Sur l’interdiction de retour sur le territoire français :
En premier lieu, il résulte de ce qui précède que le moyen tiré de ce que la décision attaquée est illégale en raison de l’illégalité de l’obligation de quitter le territoire français sans délai de départ volontaire doit être écarté.
En deuxième lieu, pour les mêmes motifs que ceux énoncés au point 3 du présent jugement, M. A... C... n’est fondé à soutenir ni que la décision attaquée méconnaît l’article 8 de la convention européenne de sauvegarde des droits de l’homme et des libertés fondamentales ni qu’elle est entachée d’une erreur d’appréciation.
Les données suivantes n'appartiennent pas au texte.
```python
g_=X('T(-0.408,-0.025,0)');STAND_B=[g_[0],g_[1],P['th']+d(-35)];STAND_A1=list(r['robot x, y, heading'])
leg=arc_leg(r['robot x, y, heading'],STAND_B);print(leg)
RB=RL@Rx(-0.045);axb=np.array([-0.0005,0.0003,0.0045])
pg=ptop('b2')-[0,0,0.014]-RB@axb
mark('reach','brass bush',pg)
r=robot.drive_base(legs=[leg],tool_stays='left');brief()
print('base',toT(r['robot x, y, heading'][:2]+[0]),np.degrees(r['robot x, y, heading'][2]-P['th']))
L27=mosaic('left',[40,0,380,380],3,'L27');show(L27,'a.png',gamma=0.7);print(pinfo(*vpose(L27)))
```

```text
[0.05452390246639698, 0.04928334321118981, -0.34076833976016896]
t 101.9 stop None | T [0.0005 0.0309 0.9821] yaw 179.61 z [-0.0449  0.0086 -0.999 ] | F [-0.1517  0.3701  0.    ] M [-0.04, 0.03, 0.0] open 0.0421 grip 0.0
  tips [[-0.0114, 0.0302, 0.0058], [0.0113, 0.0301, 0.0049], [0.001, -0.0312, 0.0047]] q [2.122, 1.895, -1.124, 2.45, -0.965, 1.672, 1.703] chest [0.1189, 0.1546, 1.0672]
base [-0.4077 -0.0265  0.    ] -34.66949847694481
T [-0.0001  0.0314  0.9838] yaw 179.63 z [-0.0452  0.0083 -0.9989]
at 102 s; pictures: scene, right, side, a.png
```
Sur la décision fixant le pays de destination :
Il résulte de ce qui précède que le moyen tiré de ce que la décision attaquée est illégale en raison de l’illégalité de l’obligation de quitter le territoire français doit être écarté.
Sur l’assignation à résidence :
Il résulte de ce qui précède que le moyen tiré de ce que la décision attaquée est illégale en raison de l’illégalité de l’obligation de quitter le territoire français sans délai de départ volontaire doit être écarté.
Il résulte de l’ensemble de ce qui précède que les conclusions à fin d’annulation de M. A... C... doivent être rejetées ainsi que, par voie de conséquence, ses conclusions à fin d’injonction sous astreinte et celles présentées sur le fondement des dispositions de l’article L. 761-1 du code de justice administrative.
D E C I D E :
La requête de M. A... C... est rejetée.
Le présent jugement sera notifié à M. B... A... C... et à la préfète de l’Ain.
Rendu public par mise à disposition au greffe le 20 octobre 2025.
La magistrate désignée,
A.-L. Eymaron
La greffière,
S. Lecas
La République mande et ordonne à la préfète de l’Ain en ce qui la concerne ou à tous commissaires de justice à ce requis en ce qui concerne les voies de droit commun contre les parties privées, de pourvoir à l’exécution de la présente décision.